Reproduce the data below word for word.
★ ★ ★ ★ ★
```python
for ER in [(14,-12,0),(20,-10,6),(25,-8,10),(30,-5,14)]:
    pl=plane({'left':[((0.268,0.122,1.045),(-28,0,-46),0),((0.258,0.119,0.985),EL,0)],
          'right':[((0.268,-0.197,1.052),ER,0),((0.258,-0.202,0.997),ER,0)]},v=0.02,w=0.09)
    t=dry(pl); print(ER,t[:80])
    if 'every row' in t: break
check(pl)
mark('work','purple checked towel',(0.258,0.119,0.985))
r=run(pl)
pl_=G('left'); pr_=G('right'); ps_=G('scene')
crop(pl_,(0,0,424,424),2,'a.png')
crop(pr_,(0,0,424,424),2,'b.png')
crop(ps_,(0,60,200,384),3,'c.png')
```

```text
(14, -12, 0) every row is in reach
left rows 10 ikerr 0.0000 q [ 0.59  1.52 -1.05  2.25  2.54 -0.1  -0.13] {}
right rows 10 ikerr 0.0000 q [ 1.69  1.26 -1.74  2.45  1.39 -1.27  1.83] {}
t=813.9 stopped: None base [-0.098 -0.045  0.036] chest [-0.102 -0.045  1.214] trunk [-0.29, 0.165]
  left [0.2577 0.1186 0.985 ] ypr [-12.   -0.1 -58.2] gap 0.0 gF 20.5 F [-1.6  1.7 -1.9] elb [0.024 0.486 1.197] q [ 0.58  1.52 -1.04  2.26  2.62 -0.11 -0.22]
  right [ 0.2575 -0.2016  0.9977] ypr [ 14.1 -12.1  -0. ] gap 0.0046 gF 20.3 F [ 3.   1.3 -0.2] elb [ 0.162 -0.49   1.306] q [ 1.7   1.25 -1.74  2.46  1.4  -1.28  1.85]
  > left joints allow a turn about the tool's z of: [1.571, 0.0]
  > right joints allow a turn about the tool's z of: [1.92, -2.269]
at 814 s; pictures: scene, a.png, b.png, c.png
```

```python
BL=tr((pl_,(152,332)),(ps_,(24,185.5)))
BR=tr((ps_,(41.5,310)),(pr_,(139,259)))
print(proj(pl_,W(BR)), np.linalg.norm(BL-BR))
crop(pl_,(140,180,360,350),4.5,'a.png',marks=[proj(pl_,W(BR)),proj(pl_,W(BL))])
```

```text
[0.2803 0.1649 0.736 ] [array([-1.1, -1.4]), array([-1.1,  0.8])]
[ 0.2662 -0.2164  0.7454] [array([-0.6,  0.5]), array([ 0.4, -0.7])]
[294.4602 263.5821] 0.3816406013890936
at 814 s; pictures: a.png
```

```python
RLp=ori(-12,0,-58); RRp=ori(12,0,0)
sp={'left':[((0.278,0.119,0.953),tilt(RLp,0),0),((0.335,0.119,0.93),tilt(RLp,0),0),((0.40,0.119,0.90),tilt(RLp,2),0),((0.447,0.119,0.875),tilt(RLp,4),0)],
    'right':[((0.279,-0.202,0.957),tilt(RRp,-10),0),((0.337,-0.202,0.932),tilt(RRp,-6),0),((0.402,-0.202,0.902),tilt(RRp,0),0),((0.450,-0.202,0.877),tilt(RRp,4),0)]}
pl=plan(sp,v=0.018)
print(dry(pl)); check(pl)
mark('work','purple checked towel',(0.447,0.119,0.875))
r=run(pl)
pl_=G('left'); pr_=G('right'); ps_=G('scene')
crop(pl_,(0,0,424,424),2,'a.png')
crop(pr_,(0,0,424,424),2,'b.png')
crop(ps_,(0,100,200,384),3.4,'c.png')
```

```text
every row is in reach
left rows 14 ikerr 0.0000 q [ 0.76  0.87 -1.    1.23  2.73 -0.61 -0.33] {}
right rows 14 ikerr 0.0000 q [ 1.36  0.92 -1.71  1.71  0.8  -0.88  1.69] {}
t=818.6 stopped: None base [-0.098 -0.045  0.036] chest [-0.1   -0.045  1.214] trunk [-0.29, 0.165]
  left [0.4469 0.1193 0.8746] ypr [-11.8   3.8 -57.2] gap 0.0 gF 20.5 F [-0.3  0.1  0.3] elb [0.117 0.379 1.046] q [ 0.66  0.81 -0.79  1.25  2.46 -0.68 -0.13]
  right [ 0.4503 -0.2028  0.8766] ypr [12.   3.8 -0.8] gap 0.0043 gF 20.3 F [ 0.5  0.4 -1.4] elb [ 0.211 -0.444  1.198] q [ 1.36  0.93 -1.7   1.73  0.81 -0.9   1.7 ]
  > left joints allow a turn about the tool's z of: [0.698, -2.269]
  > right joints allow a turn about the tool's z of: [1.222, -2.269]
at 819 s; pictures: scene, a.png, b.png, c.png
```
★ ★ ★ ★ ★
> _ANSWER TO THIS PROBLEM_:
```python
for ER in [(14,-12,0),(20,-10,6),(25,-8,10),(30,-5,14)]:
    pl=plane({'left':[((0.268,0.122,1.045),(-28,0,-46),0),((0.258,0.119,0.985),EL,0)],
          'right':[((0.268,-0.197,1.052),ER,0),((0.258,-0.202,0.997),ER,0)]},v=0.02,w=0.09)
    t=dry(pl); print(ER,t[:80])
    if 'every row' in t: break
check(pl)
mark('work','purple checked towel',(0.258,0.119,0.985))
r=run(pl)
pl_=G('left'); pr_=G('right'); ps_=G('scene')
crop(pl_,(0,0,424,424),2,'a.png')
crop(pr_,(0,0,424,424),2,'b.png')
crop(ps_,(0,60,200,384),3,'c.png')
```

```text
(14, -12, 0) every row is in reach
left rows 10 ikerr 0.0000 q [ 0.59  1.52 -1.05  2.25  2.54 -0.1  -0.13] {}
right rows 10 ikerr 0.0000 q [ 1.69  1.26 -1.74  2.45  1.39 -1.27  1.83] {}
t=813.9 stopped: None base [-0.098 -0.045  0.036] chest [-0.102 -0.045  1.214] trunk [-0.29, 0.165]
  left [0.2577 0.1186 0.985 ] ypr [-12.   -0.1 -58.2] gap 0.0 gF 20.5 F [-1.6  1.7 -1.9] elb [0.024 0.486 1.197] q [ 0.58  1.52 -1.04  2.26  2.62 -0.11 -0.22]
  right [ 0.2575 -0.2016  0.9977] ypr [ 14.1 -12.1  -0. ] gap 0.0046 gF 20.3 F [ 3.   1.3 -0.2] elb [ 0.162 -0.49   1.306] q [ 1.7   1.25 -1.74  2.46  1.4  -1.28  1.85]
  > left joints allow a turn about the tool's z of: [1.571, 0.0]
  > right joints allow a turn about the tool's z of: [1.92, -2.269]
at 814 s; pictures: scene, a.png, b.png, c.png
```

```python
BL=tr((pl_,(152,332)),(ps_,(24,185.5)))
BR=tr((ps_,(41.5,310)),(pr_,(139,259)))
print(proj(pl_,W(BR)), np.linalg.norm(BL-BR))
crop(pl_,(140,180,360,350),4.5,'a.png',marks=[proj(pl_,W(BR)),proj(pl_,W(BL))])
```

```text
[0.2803 0.1649 0.736 ] [array([-1.1, -1.4]), array([-1.1,  0.8])]
[ 0.2662 -0.2164  0.7454] [array([-0.6,  0.5]), array([ 0.4, -0.7])]
[294.4602 263.5821] 0.3816406013890936
at 814 s; pictures: a.png
```

```python
RLp=ori(-12,0,-58); RRp=ori(12,0,0)
sp={'left':[((0.278,0.119,0.953),tilt(RLp,0),0),((0.335,0.119,0.93),tilt(RLp,0),0),((0.40,0.119,0.90),tilt(RLp,2),0),((0.447,0.119,0.875),tilt(RLp,4),0)],
    'right':[((0.279,-0.202,0.957),tilt(RRp,-10),0),((0.337,-0.202,0.932),tilt(RRp,-6),0),((0.402,-0.202,0.902),tilt(RRp,0),0),((0.450,-0.202,0.877),tilt(RRp,4),0)]}
pl=plan(sp,v=0.018)
print(dry(pl)); check(pl)
mark('work','purple checked towel',(0.447,0.119,0.875))
r=run(pl)
pl_=G('left'); pr_=G('right'); ps_=G('scene')
crop(pl_,(0,0,424,424),2,'a.png')
crop(pr_,(0,0,424,424),2,'b.png')
crop(ps_,(0,100,200,384),3.4,'c.png')
```

```text
every row is in reach
left rows 14 ikerr 0.0000 q [ 0.76  0.87 -1.    1.23  2.73 -0.61 -0.33] {}
right rows 14 ikerr 0.0000 q [ 1.36  0.92 -1.71  1.71  0.8  -0.88  1.69] {}
t=818.6 stopped: None base [-0.098 -0.045  0.036] chest [-0.1   -0.045  1.214] trunk [-0.29, 0.165]
  left [0.4469 0.1193 0.8746] ypr [-11.8   3.8 -57.2] gap 0.0 gF 20.5 F [-0.3  0.1  0.3] elb [0.117 0.379 1.046] q [ 0.66  0.81 -0.79  1.25  2.46 -0.68 -0.13]
  right [ 0.4503 -0.2028  0.8766] ypr [12.   3.8 -0.8] gap 0.0043 gF 20.3 F [ 0.5  0.4 -1.4] elb [ 0.211 -0.444  1.198] q [ 1.36  0.93 -1.7   1.73  0.81 -0.9   1.7 ]
  > left joints allow a turn about the tool's z of: [0.698, -2.269]
  > right joints allow a turn about the tool's z of: [1.222, -2.269]
at 819 s; pictures: scene, a.png, b.png, c.png
```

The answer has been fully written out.